When I wrote the handwritten original article in my spiral notebook back in the 1980’s, I was still working at the phone company, and had yet to become a teacher. I began my teaching career at age thirty-five, and retired in 2018 after twenty-nine years as an English and Reading teacher. I posted the original article in 1999, after ten years as a teacher. So occasionally my supposedly more informed and professional opinion will slip into this article; make of that what you will. Besides little tweaks to the text, I’ve revamped all of the photos, and added as many new ones as I can find. So I hope those changes, along with the revamped format, will make for an interesting and entertaining article about a village school in Alaska in the 1960’s.
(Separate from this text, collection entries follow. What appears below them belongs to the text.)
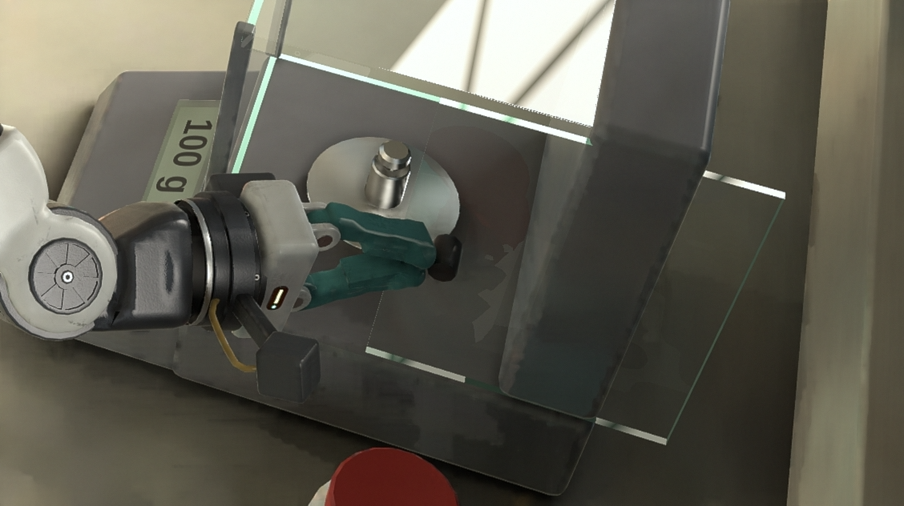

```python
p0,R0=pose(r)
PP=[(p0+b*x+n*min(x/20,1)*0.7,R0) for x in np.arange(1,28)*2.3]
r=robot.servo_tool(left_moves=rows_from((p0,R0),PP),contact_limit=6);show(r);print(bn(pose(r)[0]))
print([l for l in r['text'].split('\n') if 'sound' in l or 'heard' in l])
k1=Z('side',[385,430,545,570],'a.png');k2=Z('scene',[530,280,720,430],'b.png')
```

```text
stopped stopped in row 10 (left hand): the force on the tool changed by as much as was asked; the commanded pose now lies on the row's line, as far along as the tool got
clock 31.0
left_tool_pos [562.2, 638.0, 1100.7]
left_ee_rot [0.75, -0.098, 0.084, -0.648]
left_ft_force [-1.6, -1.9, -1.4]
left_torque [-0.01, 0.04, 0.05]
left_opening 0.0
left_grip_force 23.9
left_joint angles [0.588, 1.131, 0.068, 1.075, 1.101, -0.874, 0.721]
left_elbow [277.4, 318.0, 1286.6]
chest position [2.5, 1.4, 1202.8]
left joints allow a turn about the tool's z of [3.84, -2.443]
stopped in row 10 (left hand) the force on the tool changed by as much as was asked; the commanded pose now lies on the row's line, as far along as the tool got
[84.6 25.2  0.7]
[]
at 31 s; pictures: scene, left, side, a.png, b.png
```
I did my best to describe the grade school experience of today’s grandparents and retirees!

Original 1999 Author's Note

Unlike most of my articles, this one is written in the past tense, allowing me to more easily share events of particular years of my education in Ouzinkie. Although the experiences of other of my classmates might be similar, this individual approach is the only way I can adequately explain what school time was like in Ouzinkie during those years. By the way, I am impressed with what I hear regarding student performance and morale in the “new” school, which unlike mine, includes grades through high school. Staying in the village instead of having to board away from home is a wonderful benefit! But with this article I hope to have given a fair account of student life in Ouzinkie ‘back in the day’ when I attended (eighth grade class of 1967).

–Timothy Smith, March, 2020

An Old Village School (That Sometimes Got Upgraded)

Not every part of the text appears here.